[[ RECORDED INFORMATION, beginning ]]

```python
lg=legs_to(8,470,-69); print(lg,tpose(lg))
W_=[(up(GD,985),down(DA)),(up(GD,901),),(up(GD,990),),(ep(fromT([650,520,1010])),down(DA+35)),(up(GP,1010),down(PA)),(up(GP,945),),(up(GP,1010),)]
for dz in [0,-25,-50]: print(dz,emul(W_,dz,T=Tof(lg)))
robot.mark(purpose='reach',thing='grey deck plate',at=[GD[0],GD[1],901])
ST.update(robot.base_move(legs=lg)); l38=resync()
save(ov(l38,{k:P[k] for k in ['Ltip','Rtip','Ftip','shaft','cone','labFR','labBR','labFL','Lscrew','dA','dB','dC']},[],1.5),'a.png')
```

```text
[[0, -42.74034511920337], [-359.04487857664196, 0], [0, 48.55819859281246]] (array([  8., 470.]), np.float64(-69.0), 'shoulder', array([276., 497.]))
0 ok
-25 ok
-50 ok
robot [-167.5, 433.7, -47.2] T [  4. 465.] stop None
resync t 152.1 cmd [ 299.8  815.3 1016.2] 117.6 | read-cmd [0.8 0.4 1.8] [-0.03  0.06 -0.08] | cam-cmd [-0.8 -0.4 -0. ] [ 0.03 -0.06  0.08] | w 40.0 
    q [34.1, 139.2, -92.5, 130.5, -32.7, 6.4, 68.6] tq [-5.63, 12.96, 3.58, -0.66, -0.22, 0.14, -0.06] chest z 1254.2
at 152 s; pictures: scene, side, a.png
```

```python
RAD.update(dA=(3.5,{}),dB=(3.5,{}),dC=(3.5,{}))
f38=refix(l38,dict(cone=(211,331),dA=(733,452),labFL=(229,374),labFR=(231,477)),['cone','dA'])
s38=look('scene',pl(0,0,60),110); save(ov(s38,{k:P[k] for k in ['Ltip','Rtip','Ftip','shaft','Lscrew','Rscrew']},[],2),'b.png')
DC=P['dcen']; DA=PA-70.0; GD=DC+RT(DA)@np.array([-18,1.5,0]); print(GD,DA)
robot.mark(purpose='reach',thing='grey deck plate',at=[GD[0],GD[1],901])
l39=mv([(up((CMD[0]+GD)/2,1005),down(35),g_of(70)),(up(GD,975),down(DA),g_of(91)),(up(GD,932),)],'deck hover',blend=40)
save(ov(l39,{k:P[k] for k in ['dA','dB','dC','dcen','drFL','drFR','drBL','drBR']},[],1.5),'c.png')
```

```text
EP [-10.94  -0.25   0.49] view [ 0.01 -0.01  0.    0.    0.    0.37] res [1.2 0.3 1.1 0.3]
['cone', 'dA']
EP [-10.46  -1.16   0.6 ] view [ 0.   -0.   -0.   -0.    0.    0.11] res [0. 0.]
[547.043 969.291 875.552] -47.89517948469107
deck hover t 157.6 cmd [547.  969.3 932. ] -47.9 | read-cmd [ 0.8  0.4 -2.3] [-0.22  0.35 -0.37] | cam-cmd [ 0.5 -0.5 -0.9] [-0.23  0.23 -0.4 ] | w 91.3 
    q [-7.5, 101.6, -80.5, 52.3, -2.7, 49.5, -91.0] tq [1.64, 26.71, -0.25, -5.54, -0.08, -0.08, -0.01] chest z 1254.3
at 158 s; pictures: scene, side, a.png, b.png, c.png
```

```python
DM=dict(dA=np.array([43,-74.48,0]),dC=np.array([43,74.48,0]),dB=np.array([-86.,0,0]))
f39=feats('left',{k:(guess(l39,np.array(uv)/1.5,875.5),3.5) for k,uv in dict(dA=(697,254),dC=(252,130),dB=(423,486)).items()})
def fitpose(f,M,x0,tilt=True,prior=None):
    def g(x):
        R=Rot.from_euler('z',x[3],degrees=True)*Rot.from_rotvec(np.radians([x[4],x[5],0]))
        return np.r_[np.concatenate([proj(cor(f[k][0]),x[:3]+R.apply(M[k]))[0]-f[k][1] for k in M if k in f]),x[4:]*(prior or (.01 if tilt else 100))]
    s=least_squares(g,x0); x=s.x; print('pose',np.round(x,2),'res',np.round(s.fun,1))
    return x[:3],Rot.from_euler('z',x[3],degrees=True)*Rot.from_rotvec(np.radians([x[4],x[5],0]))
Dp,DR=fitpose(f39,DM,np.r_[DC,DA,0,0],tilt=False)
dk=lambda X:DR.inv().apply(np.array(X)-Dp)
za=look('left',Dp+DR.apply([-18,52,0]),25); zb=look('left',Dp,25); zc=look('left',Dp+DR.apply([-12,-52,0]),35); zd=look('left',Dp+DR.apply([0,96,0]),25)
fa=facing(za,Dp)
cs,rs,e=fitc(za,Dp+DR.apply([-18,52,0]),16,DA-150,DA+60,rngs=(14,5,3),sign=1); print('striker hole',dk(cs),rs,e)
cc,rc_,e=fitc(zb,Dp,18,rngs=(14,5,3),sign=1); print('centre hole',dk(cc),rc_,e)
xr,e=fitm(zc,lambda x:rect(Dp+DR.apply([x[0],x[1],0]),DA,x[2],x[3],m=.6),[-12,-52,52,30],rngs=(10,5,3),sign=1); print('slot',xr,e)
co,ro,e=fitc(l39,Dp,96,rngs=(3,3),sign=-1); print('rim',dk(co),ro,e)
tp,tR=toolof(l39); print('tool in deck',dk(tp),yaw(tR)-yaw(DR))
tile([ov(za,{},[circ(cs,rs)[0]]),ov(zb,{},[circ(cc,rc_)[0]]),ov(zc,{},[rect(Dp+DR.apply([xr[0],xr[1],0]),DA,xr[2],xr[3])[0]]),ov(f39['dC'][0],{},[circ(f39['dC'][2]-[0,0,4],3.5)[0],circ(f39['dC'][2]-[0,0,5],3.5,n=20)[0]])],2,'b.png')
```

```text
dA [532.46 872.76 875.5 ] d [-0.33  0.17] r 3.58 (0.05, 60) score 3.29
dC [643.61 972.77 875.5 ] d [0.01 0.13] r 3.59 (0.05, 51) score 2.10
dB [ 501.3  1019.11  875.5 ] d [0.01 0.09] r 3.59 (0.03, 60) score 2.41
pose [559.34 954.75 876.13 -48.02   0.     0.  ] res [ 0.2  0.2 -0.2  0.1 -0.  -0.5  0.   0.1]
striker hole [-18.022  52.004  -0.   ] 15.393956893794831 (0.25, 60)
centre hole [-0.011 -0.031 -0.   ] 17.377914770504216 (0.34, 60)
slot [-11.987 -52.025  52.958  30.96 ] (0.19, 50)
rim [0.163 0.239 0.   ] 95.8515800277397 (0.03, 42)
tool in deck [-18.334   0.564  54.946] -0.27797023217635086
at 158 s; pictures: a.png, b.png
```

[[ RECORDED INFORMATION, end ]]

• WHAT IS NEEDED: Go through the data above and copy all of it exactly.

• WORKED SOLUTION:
```python
lg=legs_to(8,470,-69); print(lg,tpose(lg))
W_=[(up(GD,985),down(DA)),(up(GD,901),),(up(GD,990),),(ep(fromT([650,520,1010])),down(DA+35)),(up(GP,1010),down(PA)),(up(GP,945),),(up(GP,1010),)]
for dz in [0,-25,-50]: print(dz,emul(W_,dz,T=Tof(lg)))
robot.mark(purpose='reach',thing='grey deck plate',at=[GD[0],GD[1],901])
ST.update(robot.base_move(legs=lg)); l38=resync()
save(ov(l38,{k:P[k] for k in ['Ltip','Rtip','Ftip','shaft','cone','labFR','labBR','labFL','Lscrew','dA','dB','dC']},[],1.5),'a.png')
```

```text
[[0, -42.74034511920337], [-359.04487857664196, 0], [0, 48.55819859281246]] (array([  8., 470.]), np.float64(-69.0), 'shoulder', array([276., 497.]))
0 ok
-25 ok
-50 ok
robot [-167.5, 433.7, -47.2] T [  4. 465.] stop None
resync t 152.1 cmd [ 299.8  815.3 1016.2] 117.6 | read-cmd [0.8 0.4 1.8] [-0.03  0.06 -0.08] | cam-cmd [-0.8 -0.4 -0. ] [ 0.03 -0.06  0.08] | w 40.0 
    q [34.1, 139.2, -92.5, 130.5, -32.7, 6.4, 68.6] tq [-5.63, 12.96, 3.58, -0.66, -0.22, 0.14, -0.06] chest z 1254.2
at 152 s; pictures: scene, side, a.png
```

```python
RAD.update(dA=(3.5,{}),dB=(3.5,{}),dC=(3.5,{}))
f38=refix(l38,dict(cone=(211,331),dA=(733,452),labFL=(229,374),labFR=(231,477)),['cone','dA'])
s38=look('scene',pl(0,0,60),110); save(ov(s38,{k:P[k] for k in ['Ltip','Rtip','Ftip','shaft','Lscrew','Rscrew']},[],2),'b.png')
DC=P['dcen']; DA=PA-70.0; GD=DC+RT(DA)@np.array([-18,1.5,0]); print(GD,DA)
robot.mark(purpose='reach',thing='grey deck plate',at=[GD[0],GD[1],901])
l39=mv([(up((CMD[0]+GD)/2,1005),down(35),g_of(70)),(up(GD,975),down(DA),g_of(91)),(up(GD,932),)],'deck hover',blend=40)
save(ov(l39,{k:P[k] for k in ['dA','dB','dC','dcen','drFL','drFR','drBL','drBR']},[],1.5),'c.png')
```

```text
EP [-10.94  -0.25   0.49] view [ 0.01 -0.01  0.    0.    0.    0.37] res [1.2 0.3 1.1 0.3]
['cone', 'dA']
EP [-10.46  -1.16   0.6 ] view [ 0.   -0.   -0.   -0.    0.    0.11] res [0. 0.]
[547.043 969.291 875.552] -47.89517948469107
deck hover t 157.6 cmd [547.  969.3 932. ] -47.9 | read-cmd [ 0.8  0.4 -2.3] [-0.22  0.35 -0.37] | cam-cmd [ 0.5 -0.5 -0.9] [-0.23  0.23 -0.4 ] | w 91.3 
    q [-7.5, 101.6, -80.5, 52.3, -2.7, 49.5, -91.0] tq [1.64, 26.71, -0.25, -5.54, -0.08, -0.08, -0.01] chest z 1254.3
at 158 s; pictures: scene, side, a.png, b.png, c.png
```

```python
DM=dict(dA=np.array([43,-74.48,0]),dC=np.array([43,74.48,0]),dB=np.array([-86.,0,0]))
f39=feats('left',{k:(guess(l39,np.array(uv)/1.5,875.5),3.5) for k,uv in dict(dA=(697,254),dC=(252,130),dB=(423,486)).items()})
def fitpose(f,M,x0,tilt=True,prior=None):
    def g(x):
        R=Rot.from_euler('z',x[3],degrees=True)*Rot.from_rotvec(np.radians([x[4],x[5],0]))
        return np.r_[np.concatenate([proj(cor(f[k][0]),x[:3]+R.apply(M[k]))[0]-f[k][1] for k in M if k in f]),x[4:]*(prior or (.01 if tilt else 100))]
    s=least_squares(g,x0); x=s.x; print('pose',np.round(x,2),'res',np.round(s.fun,1))
    return x[:3],Rot.from_euler('z',x[3],degrees=True)*Rot.from_rotvec(np.radians([x[4],x[5],0]))
Dp,DR=fitpose(f39,DM,np.r_[DC,DA,0,0],tilt=False)
dk=lambda X:DR.inv().apply(np.array(X)-Dp)
za=look('left',Dp+DR.apply([-18,52,0]),25); zb=look('left',Dp,25); zc=look('left',Dp+DR.apply([-12,-52,0]),35); zd=look('left',Dp+DR.apply([0,96,0]),25)
fa=facing(za,Dp)
cs,rs,e=fitc(za,Dp+DR.apply([-18,52,0]),16,DA-150,DA+60,rngs=(14,5,3),sign=1); print('striker hole',dk(cs),rs,e)
cc,rc_,e=fitc(zb,Dp,18,rngs=(14,5,3),sign=1); print('centre hole',dk(cc),rc_,e)
xr,e=fitm(zc,lambda x:rect(Dp+DR.apply([x[0],x[1],0]),DA,x[2],x[3],m=.6),[-12,-52,52,30],rngs=(10,5,3),sign=1); print('slot',xr,e)
co,ro,e=fitc(l39,Dp,96,rngs=(3,3),sign=-1); print('rim',dk(co),ro,e)
tp,tR=toolof(l39); print('tool in deck',dk(tp),yaw(tR)-yaw(DR))
tile([ov(za,{},[circ(cs,rs)[0]]),ov(zb,{},[circ(cc,rc_)[0]]),ov(zc,{},[rect(Dp+DR.apply([xr[0],xr[1],0]),DA,xr[2],xr[3])[0]]),ov(f39['dC'][0],{},[circ(f39['dC'][2]-[0,0,4],3.5)[0],circ(f39['dC'][2]-[0,0,5],3.5,n=20)[0]])],2,'b.png')
```

```text
dA [532.46 872.76 875.5 ] d [-0.33  0.17] r 3.58 (0.05, 60) score 3.29
dC [643.61 972.77 875.5 ] d [0.01 0.13] r 3.59 (0.05, 51) score 2.10
dB [ 501.3  1019.11  875.5 ] d [0.01 0.09] r 3.59 (0.03, 60) score 2.41
pose [559.34 954.75 876.13 -48.02   0.     0.  ] res [ 0.2  0.2 -0.2  0.1 -0.  -0.5  0.   0.1]
striker hole [-18.022  52.004  -0.   ] 15.393956893794831 (0.25, 60)
centre hole [-0.011 -0.031 -0.   ] 17.377914770504216 (0.34, 60)
slot [-11.987 -52.025  52.958  30.96 ] (0.19, 50)
rim [0.163 0.239 0.   ] 95.8515800277397 (0.03, 42)
tool in deck [-18.334   0.564  54.946] -0.27797023217635086
at 158 s; pictures: a.png, b.png
```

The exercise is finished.